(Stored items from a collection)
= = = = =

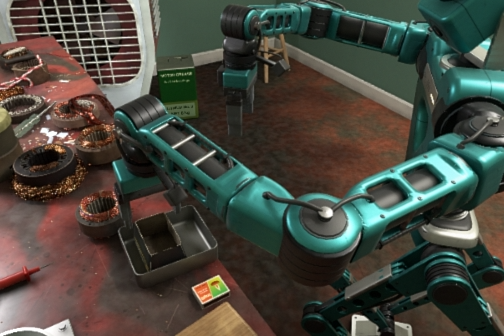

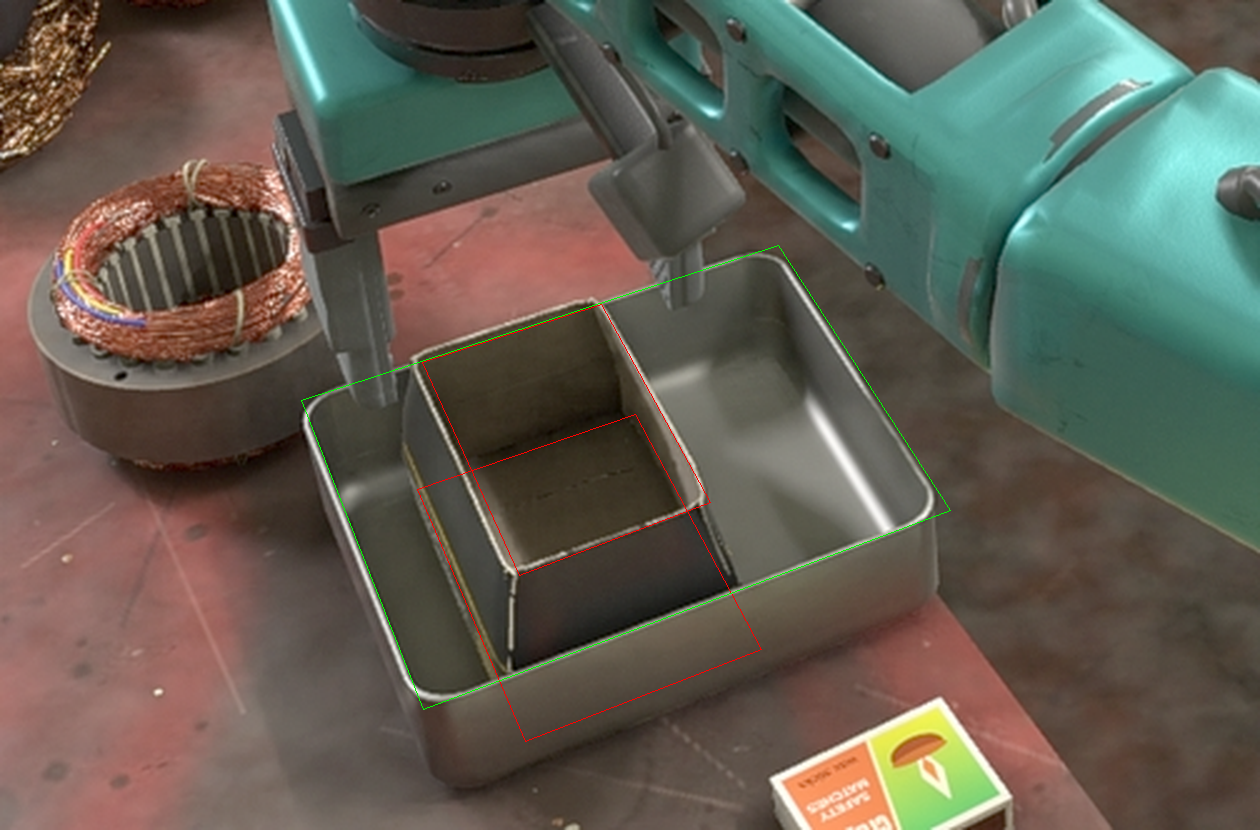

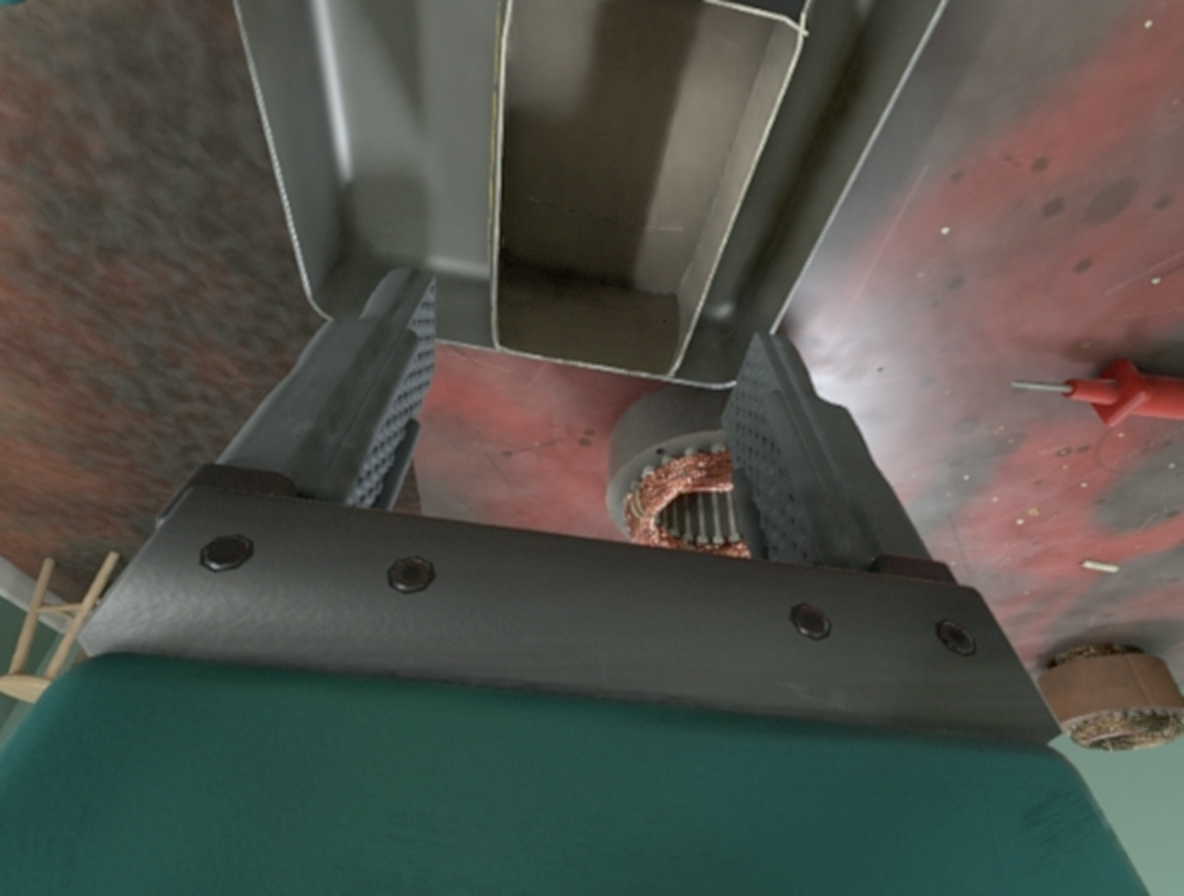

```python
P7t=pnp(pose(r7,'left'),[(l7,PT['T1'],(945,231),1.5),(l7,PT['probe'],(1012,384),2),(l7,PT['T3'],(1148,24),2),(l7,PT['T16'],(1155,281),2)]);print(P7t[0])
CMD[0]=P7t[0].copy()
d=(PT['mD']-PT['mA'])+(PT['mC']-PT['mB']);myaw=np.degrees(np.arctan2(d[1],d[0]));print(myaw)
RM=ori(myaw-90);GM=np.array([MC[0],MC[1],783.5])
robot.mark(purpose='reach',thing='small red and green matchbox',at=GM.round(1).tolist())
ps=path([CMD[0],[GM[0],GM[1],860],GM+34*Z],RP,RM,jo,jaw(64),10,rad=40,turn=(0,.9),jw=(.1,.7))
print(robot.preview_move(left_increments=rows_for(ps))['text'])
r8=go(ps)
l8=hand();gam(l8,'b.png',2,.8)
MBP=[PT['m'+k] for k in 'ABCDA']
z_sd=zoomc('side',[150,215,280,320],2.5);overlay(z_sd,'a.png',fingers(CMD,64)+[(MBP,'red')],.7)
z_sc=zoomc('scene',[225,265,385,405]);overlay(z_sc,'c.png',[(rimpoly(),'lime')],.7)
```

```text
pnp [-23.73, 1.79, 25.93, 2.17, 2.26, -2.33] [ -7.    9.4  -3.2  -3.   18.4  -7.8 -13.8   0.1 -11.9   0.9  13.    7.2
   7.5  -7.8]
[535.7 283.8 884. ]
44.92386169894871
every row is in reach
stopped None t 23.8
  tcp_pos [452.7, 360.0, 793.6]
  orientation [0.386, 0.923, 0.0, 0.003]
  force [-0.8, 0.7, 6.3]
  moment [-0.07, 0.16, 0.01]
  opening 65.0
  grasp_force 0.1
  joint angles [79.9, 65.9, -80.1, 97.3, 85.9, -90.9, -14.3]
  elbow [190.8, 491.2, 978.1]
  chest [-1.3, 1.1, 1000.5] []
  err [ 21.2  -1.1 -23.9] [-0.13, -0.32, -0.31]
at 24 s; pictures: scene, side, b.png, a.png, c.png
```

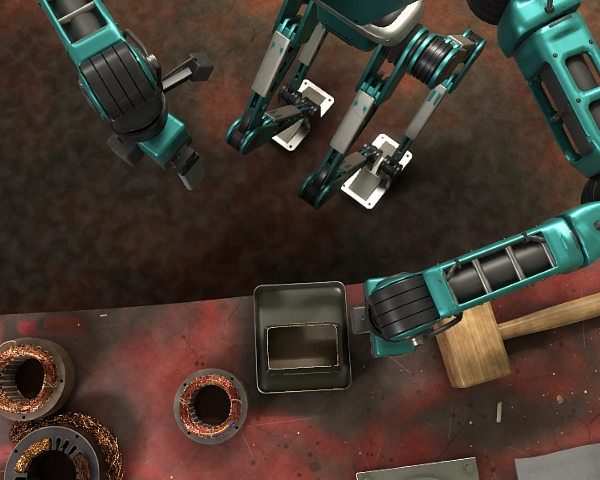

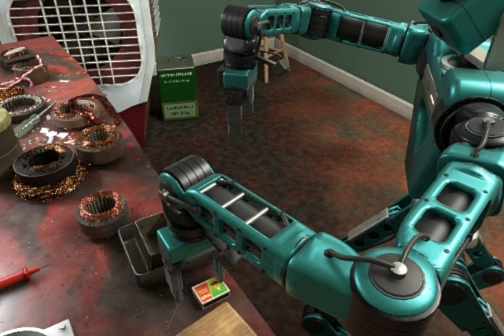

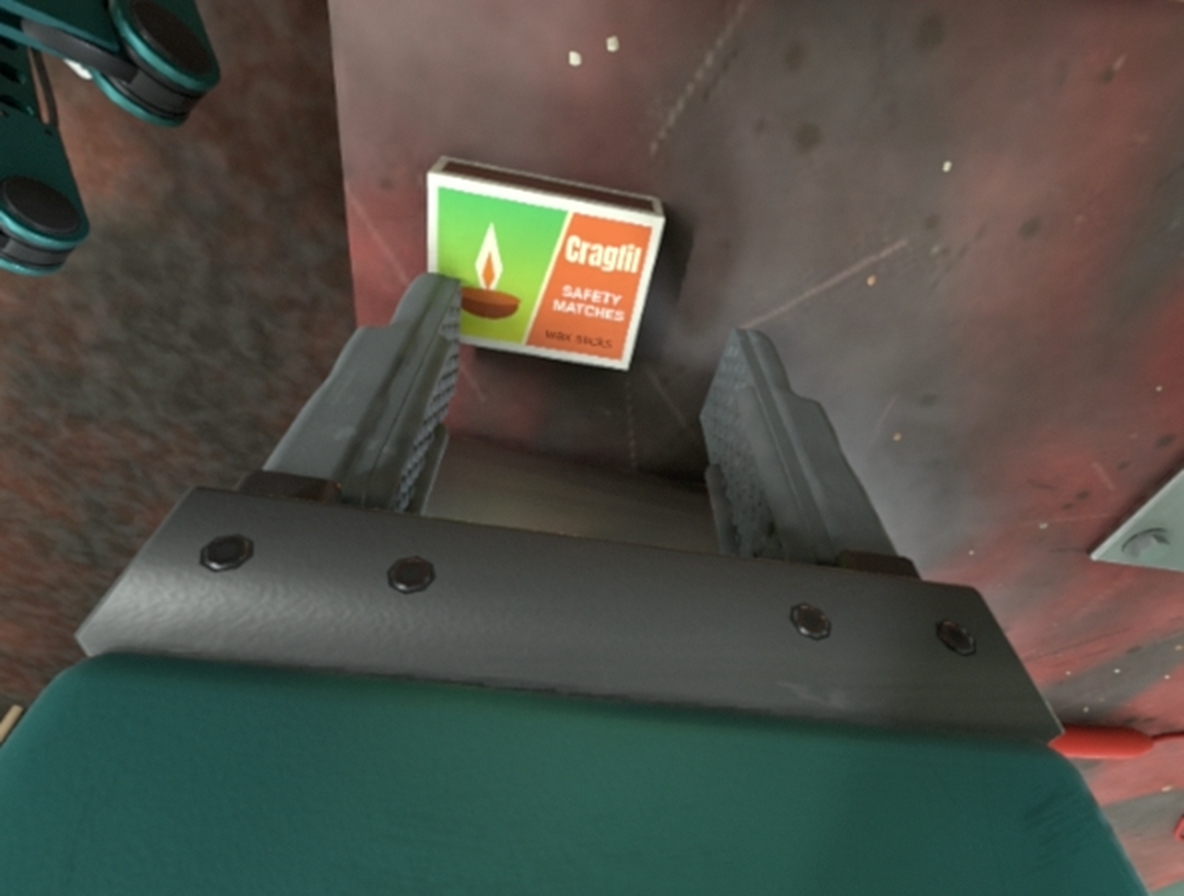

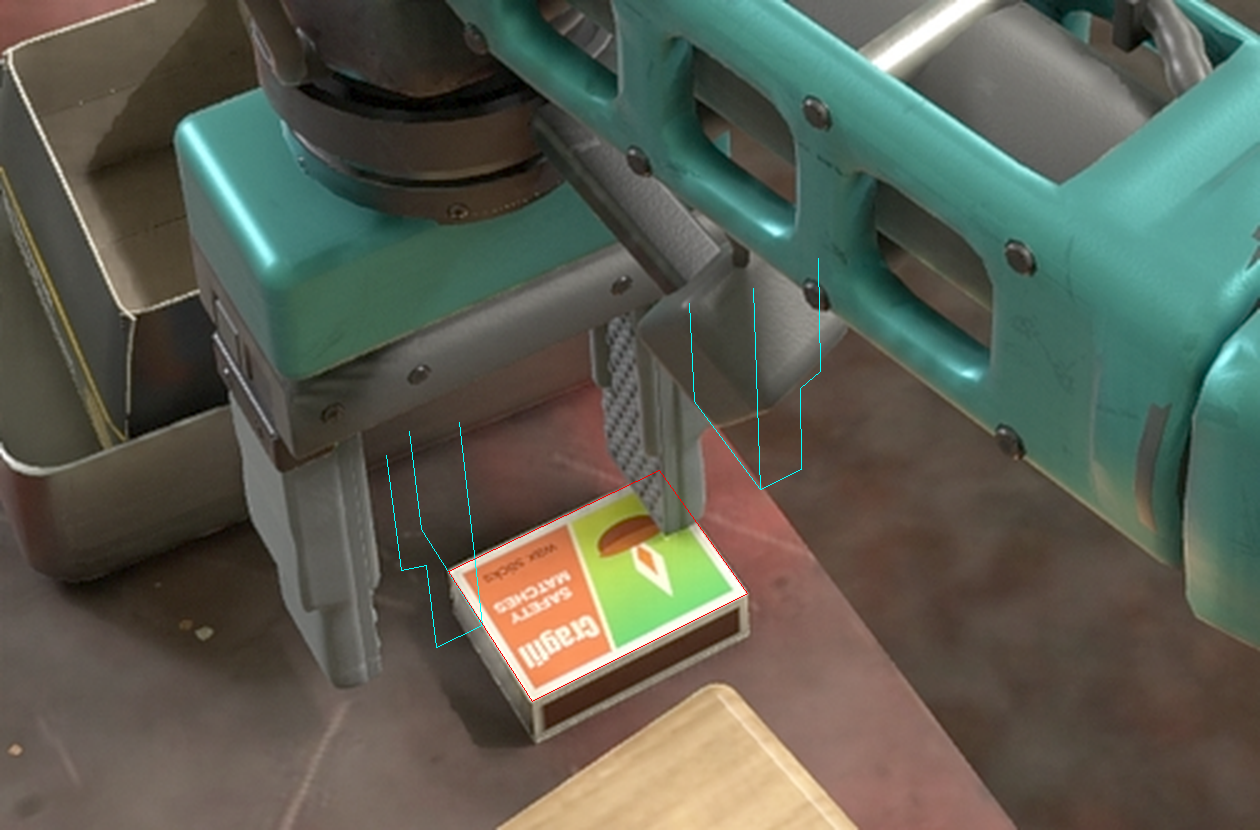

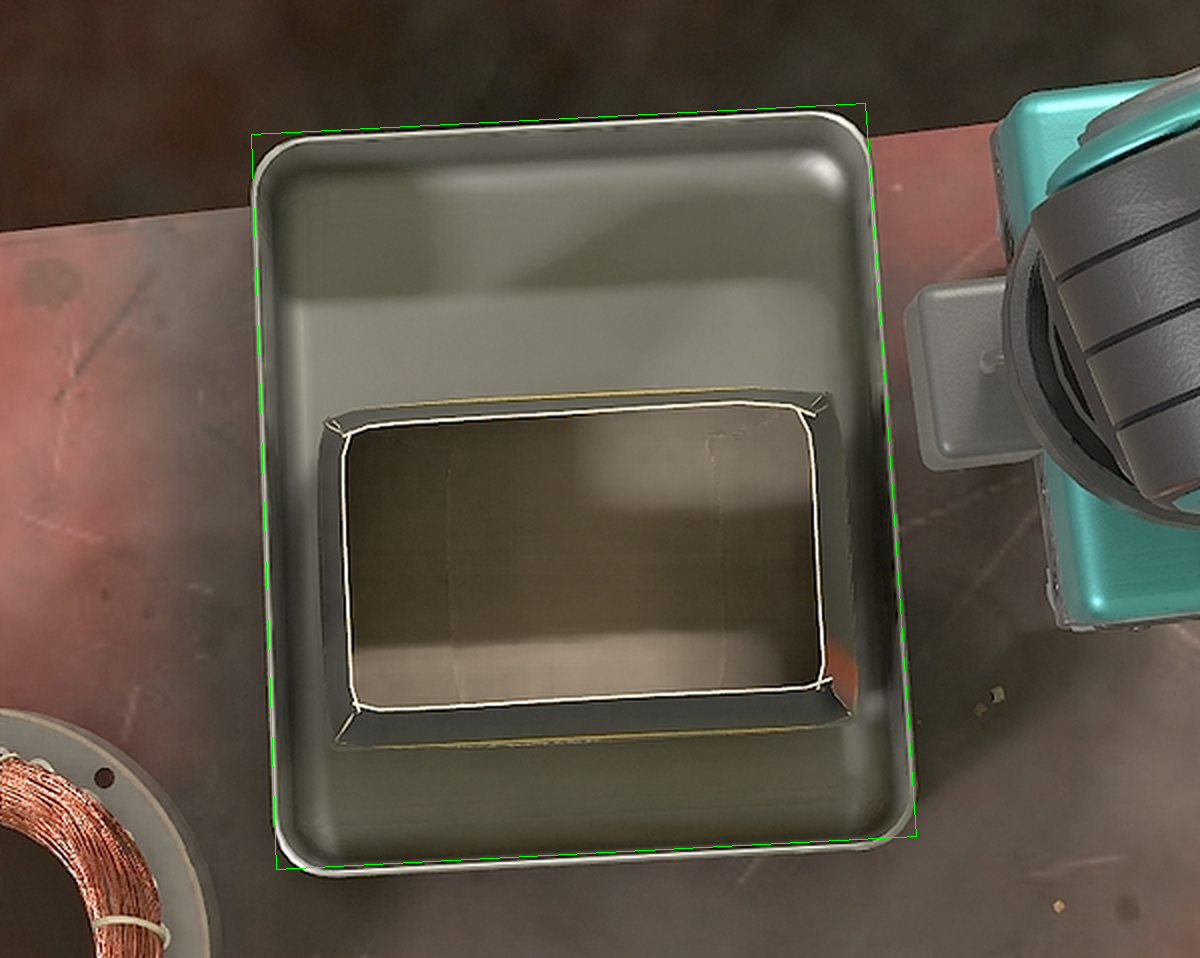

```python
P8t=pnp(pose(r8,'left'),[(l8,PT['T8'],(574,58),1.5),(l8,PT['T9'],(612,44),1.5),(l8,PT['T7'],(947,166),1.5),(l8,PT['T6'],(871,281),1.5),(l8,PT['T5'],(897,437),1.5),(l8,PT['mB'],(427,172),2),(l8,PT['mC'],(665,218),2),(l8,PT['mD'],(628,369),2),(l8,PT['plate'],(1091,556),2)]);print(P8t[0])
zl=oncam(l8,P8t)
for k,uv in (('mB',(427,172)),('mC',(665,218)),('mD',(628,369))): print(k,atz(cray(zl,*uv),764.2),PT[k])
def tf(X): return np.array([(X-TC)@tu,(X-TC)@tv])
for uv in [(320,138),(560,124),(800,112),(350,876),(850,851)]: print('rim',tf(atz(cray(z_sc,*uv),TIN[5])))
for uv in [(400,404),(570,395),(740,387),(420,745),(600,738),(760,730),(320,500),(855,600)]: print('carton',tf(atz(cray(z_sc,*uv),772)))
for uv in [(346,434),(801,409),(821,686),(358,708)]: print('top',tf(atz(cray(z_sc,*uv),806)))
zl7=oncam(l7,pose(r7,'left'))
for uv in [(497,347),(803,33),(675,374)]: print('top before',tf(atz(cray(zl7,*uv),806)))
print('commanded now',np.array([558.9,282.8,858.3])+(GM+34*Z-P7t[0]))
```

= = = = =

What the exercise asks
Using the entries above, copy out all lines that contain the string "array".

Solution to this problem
RM=ori(myaw-90);GM=np.array([MC[0],MC[1],783.5])
def tf(X): return np.array([(X-TC)@tu,(X-TC)@tv])
print('commanded now',np.array([558.9,282.8,858.3])+(GM+34*Z-P7t[0]))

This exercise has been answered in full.